Semarang, ANTARA JATENG - Gaya selingkung (pedoman tata cara penulisan) masing-masing media massa seyogianya selaras dengan kaidah bahasa Indonesia, kata dosen Fakultas Sastra Universitas Diponegoro Semarang Hermintoyo di Semarang, Minggu.

          Menurut Drs. M. Hermintoyo, M.Pd., dalam penyusunan pedoman tata cara penulisan, harus sesuai dengan kaidah tata bahasa, kaidah ejaan, dan tanda baca agar media berperan dalam penggunaan bahasa Indonesia yang baik dan benar.

          Hal terkait dengan tanda baca, kata dosen Jurusan Bahasa dan Sastra Indonesia Undip Semarang itu, Pemerintah telah menerbitkan Peraturan Menteri Pendidikan dan Kebudayaan Republik Indonesia Nomor 50 Tahun 2015 tentang Pedoman Umum Ejaan Bahasa Indonesia (PUEBI).

          Namun, lanjut dia, ada pula yang menggunakan tanda hubung sebagai pengganti kata "dan", "antara", dan "sampai dengan". Menurut PUEBI pengganti kata "dan", "atau", dan "setiap" adalah tanda garis miring, sedangkan tanda pisah bermakna 'sampai dengan' atau 'sampai ke'.

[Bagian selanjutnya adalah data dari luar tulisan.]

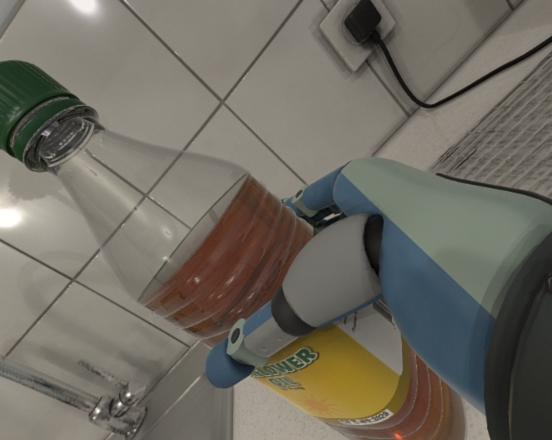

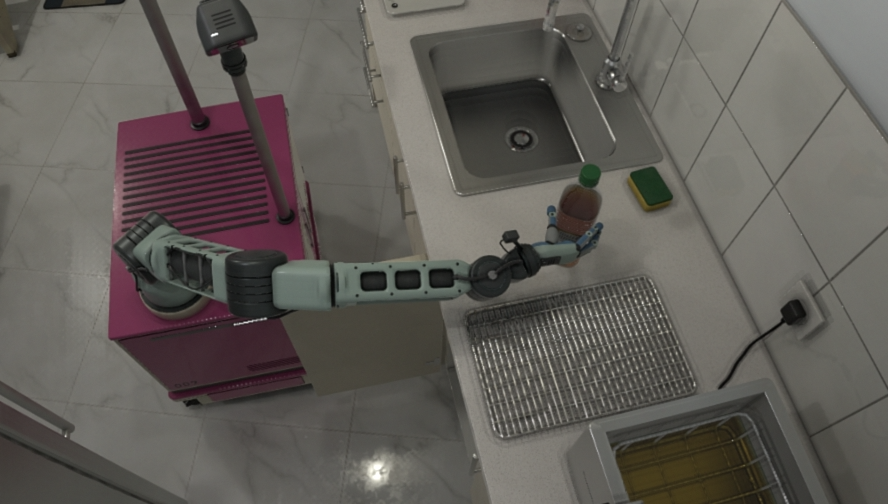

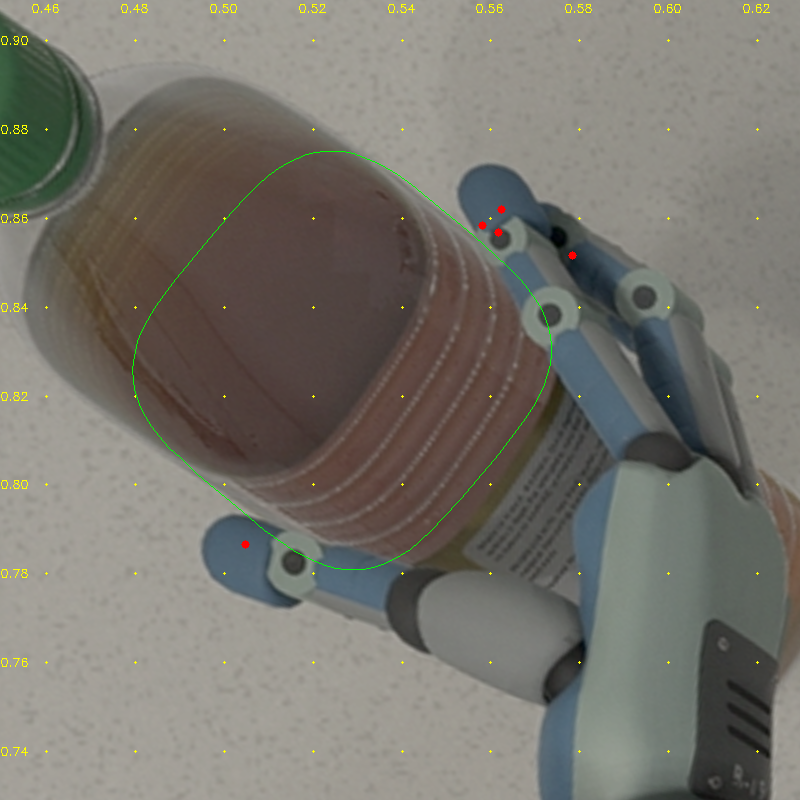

          Begitu pula, terkait dengan ejaan, Hermintoyo menyarankan agar media massa turut berperan dalam menambah khazanah kata, terutama kosakata bahasa daerah dalam pemberitaannya.

          Namun, tidak sebaliknya kosakata yang sudah ada di dalam Kamus Besar Bahasa Indonesia (KBBI), malah "dikoreksi" sehingga publik bingung mana yang benar di antara sejumlah versi. Misalnya, "salat" (versi KBBI), "shalat", atau "sholat"; "Alquran (versi KBBI), Al-Quran, atau Al-Qur'an; "Ramadan" (versi KBBI) atau "Ramadhan", "Masjidilharam" (versi KBBI) atau "Masjidil Haram.

          Sebelum sebuah kata/sublema tercatat di dalam kamus, menurut Hermintoyo, terdapat konsep pembentukan kata secara arbitrer (manasuka).

          Karena istilah yang menjadi kesepakatan di dalam kelompok tertentu itu sering mereka pakai, misalnya melalui media sosial, publik pun ikut-ikutan menggunakannya, kemudian kata itu tercantum di dalam KBBI.

          Ia mencontohkan lema "ngabuburit" (menunggu azan magrib menjelang berbuka puasa pada waktu bulan Ramadan). Akhirnya, kata ini masuk dalam KBBI Daring. Sebelumnya, pada KBBI edisi I, II, III, dan IV, istilah itu belum ada.

          "Nah, di sinilah pernah media merekam, kemudian mengodifikasikan istilah yang ada di tengah masyarakat. Dengan kemajuan teknologi yang begitu pesat, tentunya memudahkan media melakukan hal itu, atau tinggal tulis lema pada mesin pencari kata Google," katanya.